Douglas Murray: I Didn’t See This Coming From Trump
PLUS Victor Davis Hanson - The Proof is Right Here – Something BIG is Coming…
Douglas Murray lays it out clearly…
Trump is the first Western leader in living memory who didn’t just talk tough on immigration - he actually showed it’s possible to reverse decades of elite negligence.
While European politicians like Salvini or Farage shrug and say “it can’t be done,” Trump proved the opposite.
Deportations happened.
Criminal illegals were sent back.
The fatalism that has defined Europe for a generation was shattered.
Murray contrasts this with Britain’s Nigel Farage, who openly admitted mass returns are impossible, and with Italy’s Salvini, who promised but had no plan.
For Europe’s right, that’s devastating: what’s the point of demanding secure borders if you concede defeat before the fight begins?
Trump’s example is historic—because if America can do it, Europe can no longer hide behind excuses.
This isn’t just about the U.S. border.
It’s about the West itself.
Either leaders prove sovereignty means something, or they watch their nations unravel under the weight of illegal migration, double standards, and cultural fragmentation.

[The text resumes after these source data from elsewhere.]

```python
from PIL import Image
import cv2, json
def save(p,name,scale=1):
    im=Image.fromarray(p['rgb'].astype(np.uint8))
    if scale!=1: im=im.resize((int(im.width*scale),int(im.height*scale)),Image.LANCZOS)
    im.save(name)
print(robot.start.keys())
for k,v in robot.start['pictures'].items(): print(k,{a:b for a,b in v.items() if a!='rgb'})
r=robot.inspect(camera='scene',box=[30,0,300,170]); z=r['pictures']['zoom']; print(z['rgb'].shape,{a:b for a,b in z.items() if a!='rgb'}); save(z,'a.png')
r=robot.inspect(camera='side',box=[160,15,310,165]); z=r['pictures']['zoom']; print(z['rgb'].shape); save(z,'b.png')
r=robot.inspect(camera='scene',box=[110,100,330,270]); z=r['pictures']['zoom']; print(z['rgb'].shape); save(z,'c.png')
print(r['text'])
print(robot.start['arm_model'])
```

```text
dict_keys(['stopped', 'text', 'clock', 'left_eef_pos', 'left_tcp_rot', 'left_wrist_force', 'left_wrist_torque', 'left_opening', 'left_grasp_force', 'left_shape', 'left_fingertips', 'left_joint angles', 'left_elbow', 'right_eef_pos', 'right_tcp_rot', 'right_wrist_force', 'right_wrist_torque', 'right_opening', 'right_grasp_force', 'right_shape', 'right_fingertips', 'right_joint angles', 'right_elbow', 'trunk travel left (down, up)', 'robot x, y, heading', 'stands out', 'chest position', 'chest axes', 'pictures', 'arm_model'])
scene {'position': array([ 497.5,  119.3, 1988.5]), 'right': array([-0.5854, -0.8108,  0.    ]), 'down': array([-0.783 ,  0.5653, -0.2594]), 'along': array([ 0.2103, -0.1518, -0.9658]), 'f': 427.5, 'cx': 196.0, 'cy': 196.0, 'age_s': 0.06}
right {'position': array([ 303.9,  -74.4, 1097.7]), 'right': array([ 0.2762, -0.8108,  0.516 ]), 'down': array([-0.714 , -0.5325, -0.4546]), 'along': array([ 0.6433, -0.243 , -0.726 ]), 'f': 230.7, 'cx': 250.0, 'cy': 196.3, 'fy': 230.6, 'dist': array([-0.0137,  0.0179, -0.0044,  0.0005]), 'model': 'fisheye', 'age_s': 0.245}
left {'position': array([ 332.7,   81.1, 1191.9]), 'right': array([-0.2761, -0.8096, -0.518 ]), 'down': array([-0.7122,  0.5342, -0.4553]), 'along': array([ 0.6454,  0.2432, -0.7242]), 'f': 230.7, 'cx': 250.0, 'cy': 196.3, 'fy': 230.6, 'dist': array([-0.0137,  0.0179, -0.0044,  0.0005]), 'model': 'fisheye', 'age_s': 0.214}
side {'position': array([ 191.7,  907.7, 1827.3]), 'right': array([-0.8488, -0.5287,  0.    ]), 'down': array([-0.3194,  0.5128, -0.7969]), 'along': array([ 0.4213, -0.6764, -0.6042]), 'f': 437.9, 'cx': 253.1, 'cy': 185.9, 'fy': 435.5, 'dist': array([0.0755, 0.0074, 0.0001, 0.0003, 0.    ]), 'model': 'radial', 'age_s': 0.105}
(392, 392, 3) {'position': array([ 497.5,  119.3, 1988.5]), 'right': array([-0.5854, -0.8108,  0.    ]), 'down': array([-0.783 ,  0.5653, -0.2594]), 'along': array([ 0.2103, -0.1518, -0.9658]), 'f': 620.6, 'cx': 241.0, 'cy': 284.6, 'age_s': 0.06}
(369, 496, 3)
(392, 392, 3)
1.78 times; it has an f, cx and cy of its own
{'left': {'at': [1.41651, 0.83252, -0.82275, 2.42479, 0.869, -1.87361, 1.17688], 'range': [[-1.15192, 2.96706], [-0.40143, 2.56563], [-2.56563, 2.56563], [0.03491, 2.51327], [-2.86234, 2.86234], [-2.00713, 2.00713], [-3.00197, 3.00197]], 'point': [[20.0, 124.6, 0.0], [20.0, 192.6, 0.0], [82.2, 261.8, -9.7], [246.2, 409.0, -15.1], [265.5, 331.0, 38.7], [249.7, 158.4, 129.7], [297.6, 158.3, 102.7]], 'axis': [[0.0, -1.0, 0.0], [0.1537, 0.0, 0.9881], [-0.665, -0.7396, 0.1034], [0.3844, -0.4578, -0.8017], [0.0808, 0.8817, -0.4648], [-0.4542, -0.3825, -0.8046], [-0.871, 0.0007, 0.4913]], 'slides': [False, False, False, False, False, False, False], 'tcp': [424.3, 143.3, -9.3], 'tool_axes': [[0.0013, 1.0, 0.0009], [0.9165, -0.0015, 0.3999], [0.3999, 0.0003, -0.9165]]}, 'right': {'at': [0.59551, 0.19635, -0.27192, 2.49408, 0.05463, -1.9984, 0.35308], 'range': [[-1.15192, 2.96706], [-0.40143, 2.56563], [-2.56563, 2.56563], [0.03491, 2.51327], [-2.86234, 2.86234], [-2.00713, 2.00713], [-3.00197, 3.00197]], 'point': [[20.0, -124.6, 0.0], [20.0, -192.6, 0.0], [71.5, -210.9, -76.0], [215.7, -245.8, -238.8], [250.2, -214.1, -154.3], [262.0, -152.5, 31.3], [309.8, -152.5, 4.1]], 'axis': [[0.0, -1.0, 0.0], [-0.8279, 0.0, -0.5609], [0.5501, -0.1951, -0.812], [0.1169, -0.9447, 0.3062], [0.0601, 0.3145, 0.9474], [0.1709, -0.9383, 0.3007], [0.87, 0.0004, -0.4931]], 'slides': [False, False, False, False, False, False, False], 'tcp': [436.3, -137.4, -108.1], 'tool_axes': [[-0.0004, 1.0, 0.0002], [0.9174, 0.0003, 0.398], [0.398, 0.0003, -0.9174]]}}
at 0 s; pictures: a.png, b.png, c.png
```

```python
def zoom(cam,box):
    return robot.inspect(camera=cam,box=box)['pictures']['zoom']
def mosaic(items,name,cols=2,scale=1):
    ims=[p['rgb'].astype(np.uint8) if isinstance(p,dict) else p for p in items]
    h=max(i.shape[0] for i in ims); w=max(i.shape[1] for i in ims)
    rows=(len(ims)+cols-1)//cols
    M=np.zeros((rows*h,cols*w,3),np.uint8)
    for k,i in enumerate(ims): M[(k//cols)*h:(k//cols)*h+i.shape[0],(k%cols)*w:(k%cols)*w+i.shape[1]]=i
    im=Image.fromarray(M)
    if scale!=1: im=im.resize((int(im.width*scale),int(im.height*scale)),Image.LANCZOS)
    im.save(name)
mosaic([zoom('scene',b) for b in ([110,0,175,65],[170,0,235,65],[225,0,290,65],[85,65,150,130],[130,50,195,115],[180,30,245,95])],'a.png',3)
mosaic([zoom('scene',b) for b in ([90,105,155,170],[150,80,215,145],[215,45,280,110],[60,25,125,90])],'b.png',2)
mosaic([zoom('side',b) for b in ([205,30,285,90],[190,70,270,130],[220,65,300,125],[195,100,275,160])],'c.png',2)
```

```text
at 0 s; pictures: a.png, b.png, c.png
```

Trump’s fight is America’s fight—but it’s also Europe’s last warning.
VIDEO
If Trump can do it, then the leaders of Europe face a dilemma -
Can they do the same?
Trump’s strategy is straight out of The Art of the Deal…
Set a precedent
Develop winning protocols
Plan on winning, never focus on failure
Be continuously persistent
The Proof is Right Here – Something BIG is Coming… | Victor Davis Hanson
Our Note: This is an earlier video of VDH, the message of which is still VERY relevant.

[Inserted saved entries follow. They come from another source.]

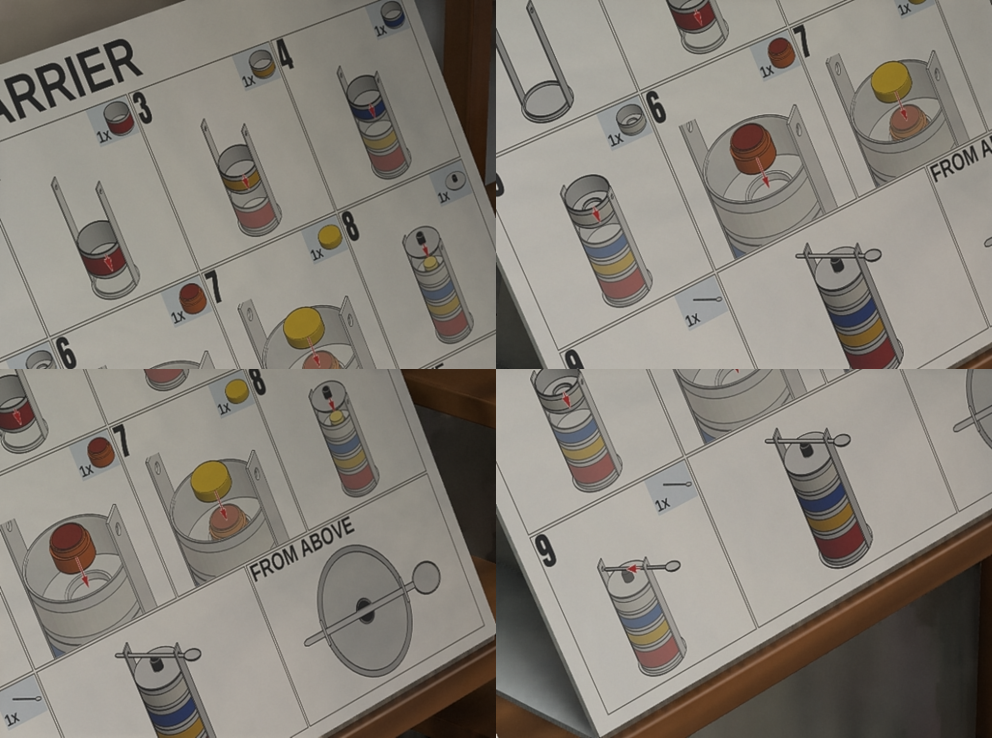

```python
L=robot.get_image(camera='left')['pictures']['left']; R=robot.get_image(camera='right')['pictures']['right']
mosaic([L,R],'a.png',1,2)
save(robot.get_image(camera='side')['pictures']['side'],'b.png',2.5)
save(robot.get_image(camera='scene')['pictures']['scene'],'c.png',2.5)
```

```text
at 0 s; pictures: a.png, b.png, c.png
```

Victor Davis Hanson delivers a searing critique of America’s modern immigration culture- where newcomers from some of the world’s most troubled regions are given unprecedented opportunities, only to turn around and attack the very country that welcomed them.
From AOC’s Puerto Rican roots to Rashida Tlaib’s Palestinian background, from Ilhan Omar’s rise from Somalia to Congress, Hanson argues that the U.S. bends over backward with scholarships, affirmative action, and DEI advantages - yet is rewarded with ingratitude and hostility.
Drawing on vivid historical memory, Hanson contrasts today’s victimhood politics with the sacrifices that built the nation - Gettysburg, Belleau Wood, Okinawa, the Battle of the Bulge, Vietnam.
He challenges new arrivals and foreign-born politicians to acknowledge those sacrifices instead of erasing them, to praise the system that made their success possible rather than condemning it.
He also aims at the flood of foreign students—many from illiberal or openly hostile regimes—who pay top tuition but bring anti-American activism to campus.
For Hanson, student visas and U.S. residency are privileges, not entitlements, and they should be reserved for those who respect the foundations of the West: free markets, constitutional government, independent courts, and the Judeo-Christian ethic.
The message is blunt…
If you hate America, why fight to stay?
Gratitude is not weakness -
it’s the glue that keeps a nation from tearing itself apart.